Liquidation, and not honouring contracts, has left the rangers brand toxic. By that I mean Rangers (1872-2-12) and Second Prize FC. How they get out of their financial hole I don’t know. Is it time for Liquidation v2.0?? I wouldn’t allow them to transfer the SFA membership to a 3rd company. I would also expect a future liquidator to sell Ibrox and Murray Park elsewhere. Also, I would expect the SFA (despite previous bias) to introduce financial fair play regulations. Where Third Prize FC play or what league they play in would require an open and honest discussion. Bottom of the football pyramid up here??
They won’t be liquidated. No single individual creditor is owed enough to block a CVA, and it would be in no ones interest in any case.
It’s possible that that they might go into administration, but that is only a 15 points reduction. A 15 points deduction last season would still have seen them finishing second. Indeed it would have taken a deduction of more than FIFTY POINTS to put them in the blay off place!!
Administration could, though, cripple them financially for years, and I think, prevent them from playing in Europe.

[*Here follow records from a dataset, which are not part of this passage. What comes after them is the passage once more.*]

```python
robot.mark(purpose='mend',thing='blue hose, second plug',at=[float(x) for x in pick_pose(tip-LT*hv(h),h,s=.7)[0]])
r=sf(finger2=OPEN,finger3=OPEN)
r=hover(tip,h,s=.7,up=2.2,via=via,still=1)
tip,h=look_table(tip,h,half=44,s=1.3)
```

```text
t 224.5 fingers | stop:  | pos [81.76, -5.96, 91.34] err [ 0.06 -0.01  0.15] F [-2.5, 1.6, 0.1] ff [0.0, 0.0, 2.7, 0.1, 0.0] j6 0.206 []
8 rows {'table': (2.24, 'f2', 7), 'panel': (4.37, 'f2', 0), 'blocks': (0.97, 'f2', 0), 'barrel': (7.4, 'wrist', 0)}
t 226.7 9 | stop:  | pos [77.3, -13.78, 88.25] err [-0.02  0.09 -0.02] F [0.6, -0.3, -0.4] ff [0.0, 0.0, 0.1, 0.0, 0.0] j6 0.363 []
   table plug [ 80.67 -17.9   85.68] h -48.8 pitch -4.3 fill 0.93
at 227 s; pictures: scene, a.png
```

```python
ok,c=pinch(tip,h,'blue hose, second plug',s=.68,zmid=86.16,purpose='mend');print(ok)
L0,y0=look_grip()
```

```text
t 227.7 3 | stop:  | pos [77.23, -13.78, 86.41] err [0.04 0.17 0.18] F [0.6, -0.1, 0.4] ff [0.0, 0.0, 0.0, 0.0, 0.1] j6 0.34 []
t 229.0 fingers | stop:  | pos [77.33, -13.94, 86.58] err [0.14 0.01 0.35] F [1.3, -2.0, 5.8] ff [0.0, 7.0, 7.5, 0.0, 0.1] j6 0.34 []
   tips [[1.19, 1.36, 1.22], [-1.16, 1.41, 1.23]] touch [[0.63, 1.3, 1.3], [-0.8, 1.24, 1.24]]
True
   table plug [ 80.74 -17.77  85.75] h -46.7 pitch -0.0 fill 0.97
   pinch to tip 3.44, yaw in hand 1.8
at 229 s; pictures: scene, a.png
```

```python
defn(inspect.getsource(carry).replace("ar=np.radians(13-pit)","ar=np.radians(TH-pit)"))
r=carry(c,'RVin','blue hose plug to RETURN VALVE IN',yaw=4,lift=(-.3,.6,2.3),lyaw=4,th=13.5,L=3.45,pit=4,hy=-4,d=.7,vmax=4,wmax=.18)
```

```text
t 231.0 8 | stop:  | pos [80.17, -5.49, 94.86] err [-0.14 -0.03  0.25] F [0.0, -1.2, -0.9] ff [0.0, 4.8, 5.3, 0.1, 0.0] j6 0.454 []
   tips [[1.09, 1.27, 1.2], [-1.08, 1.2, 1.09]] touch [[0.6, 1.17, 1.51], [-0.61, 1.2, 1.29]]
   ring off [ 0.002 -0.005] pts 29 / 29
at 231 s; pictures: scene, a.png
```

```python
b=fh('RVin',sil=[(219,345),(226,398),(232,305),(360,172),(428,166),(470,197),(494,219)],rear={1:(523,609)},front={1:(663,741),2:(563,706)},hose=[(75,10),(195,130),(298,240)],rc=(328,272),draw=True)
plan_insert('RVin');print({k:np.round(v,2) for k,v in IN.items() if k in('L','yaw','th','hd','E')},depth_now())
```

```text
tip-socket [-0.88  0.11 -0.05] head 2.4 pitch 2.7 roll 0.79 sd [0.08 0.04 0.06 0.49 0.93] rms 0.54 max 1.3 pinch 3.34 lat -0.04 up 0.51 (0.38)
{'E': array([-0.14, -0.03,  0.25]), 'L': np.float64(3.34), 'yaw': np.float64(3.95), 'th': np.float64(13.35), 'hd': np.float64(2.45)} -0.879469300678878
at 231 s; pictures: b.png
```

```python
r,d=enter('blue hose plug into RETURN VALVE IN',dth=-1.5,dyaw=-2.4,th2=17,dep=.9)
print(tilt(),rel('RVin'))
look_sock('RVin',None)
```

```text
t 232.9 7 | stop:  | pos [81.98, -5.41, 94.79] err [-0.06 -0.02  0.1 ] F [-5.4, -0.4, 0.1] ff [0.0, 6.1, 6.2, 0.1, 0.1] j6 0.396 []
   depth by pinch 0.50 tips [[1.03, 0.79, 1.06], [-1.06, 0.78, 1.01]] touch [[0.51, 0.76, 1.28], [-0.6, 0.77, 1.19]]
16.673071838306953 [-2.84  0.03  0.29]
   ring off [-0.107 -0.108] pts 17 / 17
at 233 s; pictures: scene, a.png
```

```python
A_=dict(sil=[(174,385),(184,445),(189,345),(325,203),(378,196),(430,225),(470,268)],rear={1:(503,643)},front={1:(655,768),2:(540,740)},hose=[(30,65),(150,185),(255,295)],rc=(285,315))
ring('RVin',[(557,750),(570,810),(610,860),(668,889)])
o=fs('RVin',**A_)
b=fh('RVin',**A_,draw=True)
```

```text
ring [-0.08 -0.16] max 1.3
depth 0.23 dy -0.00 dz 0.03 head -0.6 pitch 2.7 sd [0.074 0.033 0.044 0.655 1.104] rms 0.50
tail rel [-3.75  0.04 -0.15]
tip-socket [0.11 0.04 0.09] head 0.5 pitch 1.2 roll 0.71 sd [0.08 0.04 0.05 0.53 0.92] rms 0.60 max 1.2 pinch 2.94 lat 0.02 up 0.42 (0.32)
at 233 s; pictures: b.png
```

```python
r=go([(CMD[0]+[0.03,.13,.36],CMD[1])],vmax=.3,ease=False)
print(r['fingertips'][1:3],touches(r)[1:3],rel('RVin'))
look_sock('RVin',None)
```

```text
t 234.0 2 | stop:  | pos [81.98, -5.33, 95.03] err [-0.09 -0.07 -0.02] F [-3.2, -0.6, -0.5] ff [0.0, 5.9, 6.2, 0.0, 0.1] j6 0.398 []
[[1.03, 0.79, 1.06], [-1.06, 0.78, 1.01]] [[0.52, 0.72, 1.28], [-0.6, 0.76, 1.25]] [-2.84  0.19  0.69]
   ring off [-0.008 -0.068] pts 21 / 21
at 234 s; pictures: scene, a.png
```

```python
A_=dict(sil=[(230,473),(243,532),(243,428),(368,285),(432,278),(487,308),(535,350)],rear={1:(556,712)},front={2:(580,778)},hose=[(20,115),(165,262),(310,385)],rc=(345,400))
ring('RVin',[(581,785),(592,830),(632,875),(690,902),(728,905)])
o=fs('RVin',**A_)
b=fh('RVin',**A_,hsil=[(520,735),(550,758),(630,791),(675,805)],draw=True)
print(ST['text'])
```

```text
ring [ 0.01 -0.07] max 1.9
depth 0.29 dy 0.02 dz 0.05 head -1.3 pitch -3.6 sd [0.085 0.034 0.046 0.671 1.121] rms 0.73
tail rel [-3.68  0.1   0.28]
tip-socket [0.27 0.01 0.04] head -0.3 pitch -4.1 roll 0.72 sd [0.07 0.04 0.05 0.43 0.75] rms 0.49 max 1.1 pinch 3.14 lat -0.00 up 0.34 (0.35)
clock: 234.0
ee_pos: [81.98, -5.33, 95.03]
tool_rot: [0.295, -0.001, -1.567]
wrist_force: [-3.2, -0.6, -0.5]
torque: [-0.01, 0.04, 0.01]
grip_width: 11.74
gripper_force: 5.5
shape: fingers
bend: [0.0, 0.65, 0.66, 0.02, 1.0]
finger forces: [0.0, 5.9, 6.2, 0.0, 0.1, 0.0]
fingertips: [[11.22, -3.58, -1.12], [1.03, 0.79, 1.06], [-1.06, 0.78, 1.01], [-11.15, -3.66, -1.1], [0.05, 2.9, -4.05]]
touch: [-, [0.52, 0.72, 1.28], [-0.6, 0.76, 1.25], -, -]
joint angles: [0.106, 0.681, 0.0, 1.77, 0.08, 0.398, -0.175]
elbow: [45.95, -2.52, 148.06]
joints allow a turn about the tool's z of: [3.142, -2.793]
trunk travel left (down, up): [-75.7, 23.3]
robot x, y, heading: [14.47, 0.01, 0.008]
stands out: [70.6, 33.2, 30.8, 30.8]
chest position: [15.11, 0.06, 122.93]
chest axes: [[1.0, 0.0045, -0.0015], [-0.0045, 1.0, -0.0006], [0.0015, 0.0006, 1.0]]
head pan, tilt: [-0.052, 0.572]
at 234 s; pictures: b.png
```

IF such a scenario WERE to unfold there would be a great wailing and gnashing of false teeth amongst the people, and much merriment and laughing amongst the “friends” they made on the “journey”!!
Is that crane holding the whole place up?🤔
Oh I do hope so. My birthday was 2 days ago. An insolvency event would be a marvellous late birth present!
and mine was the 11th, if I’d been born 50 mins. later i was to be flushed doon the Pan.
I-Beam with joy every time I read about the delays with building works at ibrox.
It’s beginning to look more like an extinction level event by the day.